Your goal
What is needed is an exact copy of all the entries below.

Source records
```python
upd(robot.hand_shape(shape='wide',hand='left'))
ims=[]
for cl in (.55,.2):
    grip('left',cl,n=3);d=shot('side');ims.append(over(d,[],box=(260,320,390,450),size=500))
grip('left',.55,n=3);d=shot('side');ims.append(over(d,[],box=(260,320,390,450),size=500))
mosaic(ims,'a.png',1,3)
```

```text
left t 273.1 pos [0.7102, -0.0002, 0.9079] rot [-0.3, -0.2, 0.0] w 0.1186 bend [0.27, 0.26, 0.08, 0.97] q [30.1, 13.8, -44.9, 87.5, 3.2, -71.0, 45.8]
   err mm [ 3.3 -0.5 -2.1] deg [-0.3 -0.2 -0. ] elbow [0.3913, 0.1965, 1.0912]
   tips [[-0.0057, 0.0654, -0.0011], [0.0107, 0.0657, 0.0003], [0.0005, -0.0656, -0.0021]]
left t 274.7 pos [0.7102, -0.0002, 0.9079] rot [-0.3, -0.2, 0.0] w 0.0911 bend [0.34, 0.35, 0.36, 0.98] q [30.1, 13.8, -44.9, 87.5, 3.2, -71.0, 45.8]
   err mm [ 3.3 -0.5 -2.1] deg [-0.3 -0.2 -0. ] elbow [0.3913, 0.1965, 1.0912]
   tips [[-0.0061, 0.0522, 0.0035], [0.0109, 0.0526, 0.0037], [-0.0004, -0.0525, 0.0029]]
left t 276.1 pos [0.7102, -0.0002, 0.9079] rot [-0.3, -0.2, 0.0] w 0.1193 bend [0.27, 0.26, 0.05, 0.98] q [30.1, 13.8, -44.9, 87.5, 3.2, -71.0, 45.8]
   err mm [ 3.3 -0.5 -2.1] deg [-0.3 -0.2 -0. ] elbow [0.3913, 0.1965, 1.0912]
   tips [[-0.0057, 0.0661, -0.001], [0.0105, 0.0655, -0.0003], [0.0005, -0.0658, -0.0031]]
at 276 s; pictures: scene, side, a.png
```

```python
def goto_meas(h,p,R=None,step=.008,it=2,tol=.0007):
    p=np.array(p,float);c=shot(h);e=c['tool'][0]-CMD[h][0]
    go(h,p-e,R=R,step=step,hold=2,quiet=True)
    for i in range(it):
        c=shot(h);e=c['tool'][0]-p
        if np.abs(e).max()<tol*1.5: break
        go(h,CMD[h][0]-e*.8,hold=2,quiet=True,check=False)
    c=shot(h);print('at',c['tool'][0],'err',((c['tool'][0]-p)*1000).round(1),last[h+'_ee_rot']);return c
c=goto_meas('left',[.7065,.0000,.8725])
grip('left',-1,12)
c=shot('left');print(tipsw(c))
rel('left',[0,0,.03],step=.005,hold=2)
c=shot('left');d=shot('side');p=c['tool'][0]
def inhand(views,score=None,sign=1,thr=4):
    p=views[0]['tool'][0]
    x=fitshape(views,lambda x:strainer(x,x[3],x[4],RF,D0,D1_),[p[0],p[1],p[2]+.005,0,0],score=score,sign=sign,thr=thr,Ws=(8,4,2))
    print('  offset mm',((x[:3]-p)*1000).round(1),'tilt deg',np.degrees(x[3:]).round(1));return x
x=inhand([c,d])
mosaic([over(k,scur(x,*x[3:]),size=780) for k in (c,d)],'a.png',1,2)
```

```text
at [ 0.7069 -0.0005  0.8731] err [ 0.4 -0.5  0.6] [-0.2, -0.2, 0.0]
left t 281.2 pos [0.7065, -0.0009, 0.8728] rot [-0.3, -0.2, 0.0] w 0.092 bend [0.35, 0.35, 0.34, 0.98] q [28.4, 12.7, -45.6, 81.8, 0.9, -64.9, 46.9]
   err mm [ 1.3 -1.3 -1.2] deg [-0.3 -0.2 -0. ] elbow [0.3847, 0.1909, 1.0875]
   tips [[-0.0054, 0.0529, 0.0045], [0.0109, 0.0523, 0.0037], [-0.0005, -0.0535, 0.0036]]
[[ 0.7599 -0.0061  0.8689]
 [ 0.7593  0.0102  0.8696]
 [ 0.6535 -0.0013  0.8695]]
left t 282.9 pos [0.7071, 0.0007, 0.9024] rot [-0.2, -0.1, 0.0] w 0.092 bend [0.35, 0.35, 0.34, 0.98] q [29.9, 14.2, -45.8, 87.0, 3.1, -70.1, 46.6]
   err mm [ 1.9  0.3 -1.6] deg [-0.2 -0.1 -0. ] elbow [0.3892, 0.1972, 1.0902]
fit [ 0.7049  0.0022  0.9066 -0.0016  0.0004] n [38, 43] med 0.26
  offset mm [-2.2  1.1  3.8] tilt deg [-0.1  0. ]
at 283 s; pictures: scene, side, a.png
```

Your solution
```python
upd(robot.hand_shape(shape='wide',hand='left'))
ims=[]
for cl in (.55,.2):
    grip('left',cl,n=3);d=shot('side');ims.append(over(d,[],box=(260,320,390,450),size=500))
grip('left',.55,n=3);d=shot('side');ims.append(over(d,[],box=(260,320,390,450),size=500))
mosaic(ims,'a.png',1,3)
```

```text
left t 273.1 pos [0.7102, -0.0002, 0.9079] rot [-0.3, -0.2, 0.0] w 0.1186 bend [0.27, 0.26, 0.08, 0.97] q [30.1, 13.8, -44.9, 87.5, 3.2, -71.0, 45.8]
   err mm [ 3.3 -0.5 -2.1] deg [-0.3 -0.2 -0. ] elbow [0.3913, 0.1965, 1.0912]
   tips [[-0.0057, 0.0654, -0.0011], [0.0107, 0.0657, 0.0003], [0.0005, -0.0656, -0.0021]]
left t 274.7 pos [0.7102, -0.0002, 0.9079] rot [-0.3, -0.2, 0.0] w 0.0911 bend [0.34, 0.35, 0.36, 0.98] q [30.1, 13.8, -44.9, 87.5, 3.2, -71.0, 45.8]
   err mm [ 3.3 -0.5 -2.1] deg [-0.3 -0.2 -0. ] elbow [0.3913, 0.1965, 1.0912]
   tips [[-0.0061, 0.0522, 0.0035], [0.0109, 0.0526, 0.0037], [-0.0004, -0.0525, 0.0029]]
left t 276.1 pos [0.7102, -0.0002, 0.9079] rot [-0.3, -0.2, 0.0] w 0.1193 bend [0.27, 0.26, 0.05, 0.98] q [30.1, 13.8, -44.9, 87.5, 3.2, -71.0, 45.8]
   err mm [ 3.3 -0.5 -2.1] deg [-0.3 -0.2 -0. ] elbow [0.3913, 0.1965, 1.0912]
   tips [[-0.0057, 0.0661, -0.001], [0.0105, 0.0655, -0.0003], [0.0005, -0.0658, -0.0031]]
at 276 s; pictures: scene, side, a.png
```

```python
def goto_meas(h,p,R=None,step=.008,it=2,tol=.0007):
    p=np.array(p,float);c=shot(h);e=c['tool'][0]-CMD[h][0]
    go(h,p-e,R=R,step=step,hold=2,quiet=True)
    for i in range(it):
        c=shot(h);e=c['tool'][0]-p
        if np.abs(e).max()<tol*1.5: break
        go(h,CMD[h][0]-e*.8,hold=2,quiet=True,check=False)
    c=shot(h);print('at',c['tool'][0],'err',((c['tool'][0]-p)*1000).round(1),last[h+'_ee_rot']);return c
c=goto_meas('left',[.7065,.0000,.8725])
grip('left',-1,12)
c=shot('left');print(tipsw(c))
rel('left',[0,0,.03],step=.005,hold=2)
c=shot('left');d=shot('side');p=c['tool'][0]
def inhand(views,score=None,sign=1,thr=4):
    p=views[0]['tool'][0]
    x=fitshape(views,lambda x:strainer(x,x[3],x[4],RF,D0,D1_),[p[0],p[1],p[2]+.005,0,0],score=score,sign=sign,thr=thr,Ws=(8,4,2))
    print('  offset mm',((x[:3]-p)*1000).round(1),'tilt deg',np.degrees(x[3:]).round(1));return x
x=inhand([c,d])
mosaic([over(k,scur(x,*x[3:]),size=780) for k in (c,d)],'a.png',1,2)
```

```text
at [ 0.7069 -0.0005  0.8731] err [ 0.4 -0.5  0.6] [-0.2, -0.2, 0.0]
left t 281.2 pos [0.7065, -0.0009, 0.8728] rot [-0.3, -0.2, 0.0] w 0.092 bend [0.35, 0.35, 0.34, 0.98] q [28.4, 12.7, -45.6, 81.8, 0.9, -64.9, 46.9]
   err mm [ 1.3 -1.3 -1.2] deg [-0.3 -0.2 -0. ] elbow [0.3847, 0.1909, 1.0875]
   tips [[-0.0054, 0.0529, 0.0045], [0.0109, 0.0523, 0.0037], [-0.0005, -0.0535, 0.0036]]
[[ 0.7599 -0.0061  0.8689]
 [ 0.7593  0.0102  0.8696]
 [ 0.6535 -0.0013  0.8695]]
left t 282.9 pos [0.7071, 0.0007, 0.9024] rot [-0.2, -0.1, 0.0] w 0.092 bend [0.35, 0.35, 0.34, 0.98] q [29.9, 14.2, -45.8, 87.0, 3.1, -70.1, 46.6]
   err mm [ 1.9  0.3 -1.6] deg [-0.2 -0.1 -0. ] elbow [0.3892, 0.1972, 1.0902]
fit [ 0.7049  0.0022  0.9066 -0.0016  0.0004] n [38, 43] med 0.26
  offset mm [-2.2  1.1  3.8] tilt deg [-0.1  0. ]
at 283 s; pictures: scene, side, a.png
```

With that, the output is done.